Indian ports-to-energy conglomerate Adani Group continues to seek strategic equity partners in line with its long-term investment strategy, debt research firm CreditSights said in a report, hinting at concerns over the group’s increased leverage. The group, led by Asia’s richest man Gautam Adani, is looking to expand its presence in power generation and infrastructure, and ventured into cement earlier this year.
Adani’s chairman said in late September that the group would invest more than $100 billion over the next decade, much of it in the energy transition business. CreditSights said the conglomerate is venturing into new or unrelated businesses that are highly capital intensive.

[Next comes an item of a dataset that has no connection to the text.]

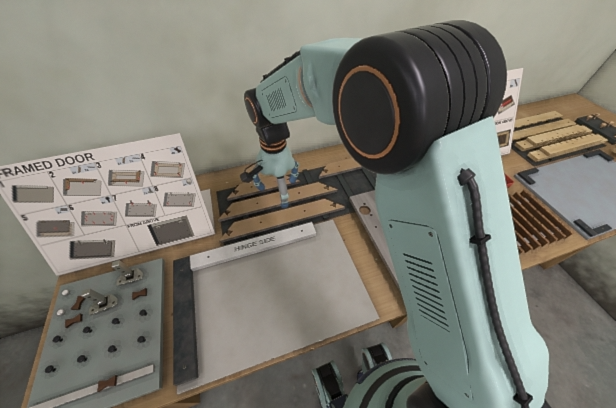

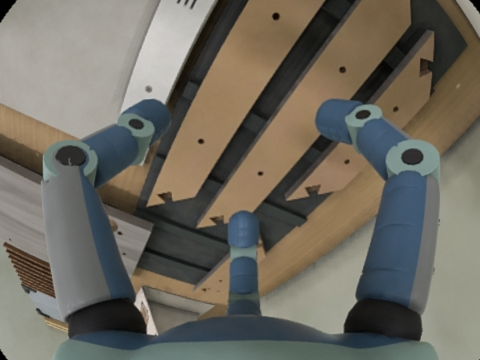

It has plans for four business verticals including energy and utilities, transportation and logistics, materials, metals and mining and consumer, CreditSights said. “We continue to hold the view that several of the group’s companies maintain increased leverage due to aggressive expansion plans, which are largely debt-financed and under pressure from their credit metrics and cash flow,” said a Nov. 4 note that was shared.
The research firm, part of Fitch Group, said it remained “concerned” about the group’s leverage.”We expect its expansion and acquisition appetite to remain robust, and that rising debt from expansion will outpace further EBITDA generation, which could lead to further deterioration of the credit profile,” CreditSights said. The combined market capitalization of publicly traded companies is $260 billion and has been growing exponentially in recent years. CreditSights added that the group continues to seek strategic capital partners that align with its long-term investment strategy, such as sovereign wealth funds, and also maintains strong relationships with existing partners.